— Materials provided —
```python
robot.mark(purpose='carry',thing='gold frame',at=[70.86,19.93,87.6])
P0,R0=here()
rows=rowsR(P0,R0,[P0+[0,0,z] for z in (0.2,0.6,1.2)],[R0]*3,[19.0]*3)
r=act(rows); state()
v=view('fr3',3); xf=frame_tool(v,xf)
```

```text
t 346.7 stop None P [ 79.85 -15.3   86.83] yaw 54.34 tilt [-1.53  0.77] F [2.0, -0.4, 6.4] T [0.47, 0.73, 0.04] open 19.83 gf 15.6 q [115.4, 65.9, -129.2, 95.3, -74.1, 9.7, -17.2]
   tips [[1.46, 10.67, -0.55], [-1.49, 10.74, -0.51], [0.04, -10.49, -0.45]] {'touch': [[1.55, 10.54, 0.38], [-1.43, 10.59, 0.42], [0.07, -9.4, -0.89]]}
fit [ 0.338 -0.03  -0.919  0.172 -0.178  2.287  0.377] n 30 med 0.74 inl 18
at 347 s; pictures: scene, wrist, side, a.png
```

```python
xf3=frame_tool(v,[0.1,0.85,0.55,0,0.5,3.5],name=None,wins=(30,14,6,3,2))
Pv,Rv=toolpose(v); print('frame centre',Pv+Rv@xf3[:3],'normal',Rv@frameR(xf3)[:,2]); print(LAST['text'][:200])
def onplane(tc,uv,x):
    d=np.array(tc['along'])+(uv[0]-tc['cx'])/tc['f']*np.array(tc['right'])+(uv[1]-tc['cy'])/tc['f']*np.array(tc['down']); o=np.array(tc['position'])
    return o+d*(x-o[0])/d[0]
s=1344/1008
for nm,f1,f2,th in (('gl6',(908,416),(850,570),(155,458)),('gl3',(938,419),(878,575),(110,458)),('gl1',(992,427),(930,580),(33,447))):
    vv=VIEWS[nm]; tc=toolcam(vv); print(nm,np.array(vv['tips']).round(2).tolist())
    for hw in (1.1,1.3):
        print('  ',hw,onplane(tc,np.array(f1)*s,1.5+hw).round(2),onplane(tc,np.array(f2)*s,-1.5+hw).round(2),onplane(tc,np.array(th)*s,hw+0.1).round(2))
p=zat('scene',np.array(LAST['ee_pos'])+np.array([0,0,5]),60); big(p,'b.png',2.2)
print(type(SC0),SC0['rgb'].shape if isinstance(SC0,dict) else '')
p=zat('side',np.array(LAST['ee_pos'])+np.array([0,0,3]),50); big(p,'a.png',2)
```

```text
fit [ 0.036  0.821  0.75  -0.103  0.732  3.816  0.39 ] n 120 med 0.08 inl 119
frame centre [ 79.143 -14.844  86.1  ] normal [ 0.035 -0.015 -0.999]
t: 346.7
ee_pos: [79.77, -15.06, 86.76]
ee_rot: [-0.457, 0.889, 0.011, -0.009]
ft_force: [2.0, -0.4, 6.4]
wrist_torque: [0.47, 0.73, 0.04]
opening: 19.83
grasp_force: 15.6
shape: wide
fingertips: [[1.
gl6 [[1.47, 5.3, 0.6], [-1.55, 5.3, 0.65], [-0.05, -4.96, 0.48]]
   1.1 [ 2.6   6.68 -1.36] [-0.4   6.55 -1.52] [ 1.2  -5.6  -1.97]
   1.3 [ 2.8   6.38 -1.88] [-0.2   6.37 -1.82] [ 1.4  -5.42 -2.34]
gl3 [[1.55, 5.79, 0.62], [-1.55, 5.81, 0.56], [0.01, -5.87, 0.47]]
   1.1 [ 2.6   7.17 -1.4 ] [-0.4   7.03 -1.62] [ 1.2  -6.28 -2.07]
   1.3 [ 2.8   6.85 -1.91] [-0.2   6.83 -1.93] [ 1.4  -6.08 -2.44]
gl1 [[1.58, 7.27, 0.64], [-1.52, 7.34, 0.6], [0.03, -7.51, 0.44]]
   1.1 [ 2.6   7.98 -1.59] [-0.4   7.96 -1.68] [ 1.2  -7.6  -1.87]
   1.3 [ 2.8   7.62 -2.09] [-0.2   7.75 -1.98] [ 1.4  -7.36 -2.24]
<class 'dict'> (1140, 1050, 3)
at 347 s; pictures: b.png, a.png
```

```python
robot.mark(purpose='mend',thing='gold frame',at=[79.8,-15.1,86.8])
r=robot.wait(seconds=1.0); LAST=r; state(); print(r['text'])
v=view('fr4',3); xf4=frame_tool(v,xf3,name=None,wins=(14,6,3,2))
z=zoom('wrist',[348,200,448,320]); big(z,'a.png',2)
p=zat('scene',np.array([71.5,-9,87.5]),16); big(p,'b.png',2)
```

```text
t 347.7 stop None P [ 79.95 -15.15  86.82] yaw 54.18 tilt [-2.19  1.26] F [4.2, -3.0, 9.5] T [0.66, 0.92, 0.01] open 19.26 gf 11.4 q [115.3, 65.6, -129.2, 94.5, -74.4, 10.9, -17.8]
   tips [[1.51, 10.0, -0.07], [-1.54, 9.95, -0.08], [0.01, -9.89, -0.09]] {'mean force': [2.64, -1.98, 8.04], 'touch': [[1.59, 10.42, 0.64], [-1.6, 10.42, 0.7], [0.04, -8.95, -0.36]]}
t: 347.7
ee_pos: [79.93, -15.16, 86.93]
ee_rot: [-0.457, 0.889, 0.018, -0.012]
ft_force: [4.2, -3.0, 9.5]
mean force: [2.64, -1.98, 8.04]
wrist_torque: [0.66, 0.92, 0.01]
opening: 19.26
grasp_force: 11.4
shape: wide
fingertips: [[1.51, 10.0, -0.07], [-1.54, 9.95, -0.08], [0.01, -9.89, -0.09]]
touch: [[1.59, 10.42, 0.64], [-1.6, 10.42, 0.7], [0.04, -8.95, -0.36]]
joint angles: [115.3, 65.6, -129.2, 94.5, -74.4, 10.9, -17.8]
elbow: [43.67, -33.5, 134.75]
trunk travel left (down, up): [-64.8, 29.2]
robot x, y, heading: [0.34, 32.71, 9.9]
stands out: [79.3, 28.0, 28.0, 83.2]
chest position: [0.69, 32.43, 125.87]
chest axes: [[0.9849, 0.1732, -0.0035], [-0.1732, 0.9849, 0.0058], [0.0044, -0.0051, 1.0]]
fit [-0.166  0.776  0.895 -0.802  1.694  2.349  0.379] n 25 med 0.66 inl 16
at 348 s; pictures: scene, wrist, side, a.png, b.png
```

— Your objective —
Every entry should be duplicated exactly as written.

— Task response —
```python
robot.mark(purpose='carry',thing='gold frame',at=[70.86,19.93,87.6])
P0,R0=here()
rows=rowsR(P0,R0,[P0+[0,0,z] for z in (0.2,0.6,1.2)],[R0]*3,[19.0]*3)
r=act(rows); state()
v=view('fr3',3); xf=frame_tool(v,xf)
```

```text
t 346.7 stop None P [ 79.85 -15.3   86.83] yaw 54.34 tilt [-1.53  0.77] F [2.0, -0.4, 6.4] T [0.47, 0.73, 0.04] open 19.83 gf 15.6 q [115.4, 65.9, -129.2, 95.3, -74.1, 9.7, -17.2]
   tips [[1.46, 10.67, -0.55], [-1.49, 10.74, -0.51], [0.04, -10.49, -0.45]] {'touch': [[1.55, 10.54, 0.38], [-1.43, 10.59, 0.42], [0.07, -9.4, -0.89]]}
fit [ 0.338 -0.03  -0.919  0.172 -0.178  2.287  0.377] n 30 med 0.74 inl 18
at 347 s; pictures: scene, wrist, side, a.png
```

```python
xf3=frame_tool(v,[0.1,0.85,0.55,0,0.5,3.5],name=None,wins=(30,14,6,3,2))
Pv,Rv=toolpose(v); print('frame centre',Pv+Rv@xf3[:3],'normal',Rv@frameR(xf3)[:,2]); print(LAST['text'][:200])
def onplane(tc,uv,x):
    d=np.array(tc['along'])+(uv[0]-tc['cx'])/tc['f']*np.array(tc['right'])+(uv[1]-tc['cy'])/tc['f']*np.array(tc['down']); o=np.array(tc['position'])
    return o+d*(x-o[0])/d[0]
s=1344/1008
for nm,f1,f2,th in (('gl6',(908,416),(850,570),(155,458)),('gl3',(938,419),(878,575),(110,458)),('gl1',(992,427),(930,580),(33,447))):
    vv=VIEWS[nm]; tc=toolcam(vv); print(nm,np.array(vv['tips']).round(2).tolist())
    for hw in (1.1,1.3):
        print('  ',hw,onplane(tc,np.array(f1)*s,1.5+hw).round(2),onplane(tc,np.array(f2)*s,-1.5+hw).round(2),onplane(tc,np.array(th)*s,hw+0.1).round(2))
p=zat('scene',np.array(LAST['ee_pos'])+np.array([0,0,5]),60); big(p,'b.png',2.2)
print(type(SC0),SC0['rgb'].shape if isinstance(SC0,dict) else '')
p=zat('side',np.array(LAST['ee_pos'])+np.array([0,0,3]),50); big(p,'a.png',2)
```

```text
fit [ 0.036  0.821  0.75  -0.103  0.732  3.816  0.39 ] n 120 med 0.08 inl 119
frame centre [ 79.143 -14.844  86.1  ] normal [ 0.035 -0.015 -0.999]
t: 346.7
ee_pos: [79.77, -15.06, 86.76]
ee_rot: [-0.457, 0.889, 0.011, -0.009]
ft_force: [2.0, -0.4, 6.4]
wrist_torque: [0.47, 0.73, 0.04]
opening: 19.83
grasp_force: 15.6
shape: wide
fingertips: [[1.
gl6 [[1.47, 5.3, 0.6], [-1.55, 5.3, 0.65], [-0.05, -4.96, 0.48]]
   1.1 [ 2.6   6.68 -1.36] [-0.4   6.55 -1.52] [ 1.2  -5.6  -1.97]
   1.3 [ 2.8   6.38 -1.88] [-0.2   6.37 -1.82] [ 1.4  -5.42 -2.34]
gl3 [[1.55, 5.79, 0.62], [-1.55, 5.81, 0.56], [0.01, -5.87, 0.47]]
   1.1 [ 2.6   7.17 -1.4 ] [-0.4   7.03 -1.62] [ 1.2  -6.28 -2.07]
   1.3 [ 2.8   6.85 -1.91] [-0.2   6.83 -1.93] [ 1.4  -6.08 -2.44]
gl1 [[1.58, 7.27, 0.64], [-1.52, 7.34, 0.6], [0.03, -7.51, 0.44]]
   1.1 [ 2.6   7.98 -1.59] [-0.4   7.96 -1.68] [ 1.2  -7.6  -1.87]
   1.3 [ 2.8   7.62 -2.09] [-0.2   7.75 -1.98] [ 1.4  -7.36 -2.24]
<class 'dict'> (1140, 1050, 3)
at 347 s; pictures: b.png, a.png
```

```python
robot.mark(purpose='mend',thing='gold frame',at=[79.8,-15.1,86.8])
r=robot.wait(seconds=1.0); LAST=r; state(); print(r['text'])
v=view('fr4',3); xf4=frame_tool(v,xf3,name=None,wins=(14,6,3,2))
z=zoom('wrist',[348,200,448,320]); big(z,'a.png',2)
p=zat('scene',np.array([71.5,-9,87.5]),16); big(p,'b.png',2)
```

```text
t 347.7 stop None P [ 79.95 -15.15  86.82] yaw 54.18 tilt [-2.19  1.26] F [4.2, -3.0, 9.5] T [0.66, 0.92, 0.01] open 19.26 gf 11.4 q [115.3, 65.6, -129.2, 94.5, -74.4, 10.9, -17.8]
   tips [[1.51, 10.0, -0.07], [-1.54, 9.95, -0.08], [0.01, -9.89, -0.09]] {'mean force': [2.64, -1.98, 8.04], 'touch': [[1.59, 10.42, 0.64], [-1.6, 10.42, 0.7], [0.04, -8.95, -0.36]]}
t: 347.7
ee_pos: [79.93, -15.16, 86.93]
ee_rot: [-0.457, 0.889, 0.018, -0.012]
ft_force: [4.2, -3.0, 9.5]
mean force: [2.64, -1.98, 8.04]
wrist_torque: [0.66, 0.92, 0.01]
opening: 19.26
grasp_force: 11.4
shape: wide
fingertips: [[1.51, 10.0, -0.07], [-1.54, 9.95, -0.08], [0.01, -9.89, -0.09]]
touch: [[1.59, 10.42, 0.64], [-1.6, 10.42, 0.7], [0.04, -8.95, -0.36]]
joint angles: [115.3, 65.6, -129.2, 94.5, -74.4, 10.9, -17.8]
elbow: [43.67, -33.5, 134.75]
trunk travel left (down, up): [-64.8, 29.2]
robot x, y, heading: [0.34, 32.71, 9.9]
stands out: [79.3, 28.0, 28.0, 83.2]
chest position: [0.69, 32.43, 125.87]
chest axes: [[0.9849, 0.1732, -0.0035], [-0.1732, 0.9849, 0.0058], [0.0044, -0.0051, 1.0]]
fit [-0.166  0.776  0.895 -0.802  1.694  2.349  0.379] n 25 med 0.66 inl 16
at 348 s; pictures: scene, wrist, side, a.png, b.png
```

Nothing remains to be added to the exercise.